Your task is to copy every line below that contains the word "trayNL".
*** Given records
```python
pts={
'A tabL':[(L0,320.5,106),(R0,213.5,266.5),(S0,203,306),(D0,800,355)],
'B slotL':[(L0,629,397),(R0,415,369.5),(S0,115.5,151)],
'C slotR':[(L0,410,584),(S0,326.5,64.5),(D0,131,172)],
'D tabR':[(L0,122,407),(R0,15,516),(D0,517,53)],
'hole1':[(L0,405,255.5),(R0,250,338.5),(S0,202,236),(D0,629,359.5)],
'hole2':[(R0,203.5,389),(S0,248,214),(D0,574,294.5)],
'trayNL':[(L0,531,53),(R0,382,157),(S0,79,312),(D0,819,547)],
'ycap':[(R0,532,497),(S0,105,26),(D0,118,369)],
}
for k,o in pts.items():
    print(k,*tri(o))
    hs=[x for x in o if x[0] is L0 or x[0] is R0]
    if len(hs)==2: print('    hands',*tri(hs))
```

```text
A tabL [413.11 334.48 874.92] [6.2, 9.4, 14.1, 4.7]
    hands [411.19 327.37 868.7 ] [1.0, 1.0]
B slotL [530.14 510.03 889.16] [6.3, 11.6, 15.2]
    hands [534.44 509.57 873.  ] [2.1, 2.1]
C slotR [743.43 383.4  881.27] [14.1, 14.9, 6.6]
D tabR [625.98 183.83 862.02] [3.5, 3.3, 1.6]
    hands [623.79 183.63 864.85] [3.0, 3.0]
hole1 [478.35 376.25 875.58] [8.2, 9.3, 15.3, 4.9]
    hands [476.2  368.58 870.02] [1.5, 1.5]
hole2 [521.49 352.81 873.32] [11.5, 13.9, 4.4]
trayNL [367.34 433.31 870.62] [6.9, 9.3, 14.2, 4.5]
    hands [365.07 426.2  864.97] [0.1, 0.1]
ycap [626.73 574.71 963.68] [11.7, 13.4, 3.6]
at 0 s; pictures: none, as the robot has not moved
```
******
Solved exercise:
'trayNL':[(L0,531,53),(R0,382,157),(S0,79,312),(D0,819,547)],
trayNL [367.34 433.31 870.62] [6.9, 9.3, 14.2, 4.5]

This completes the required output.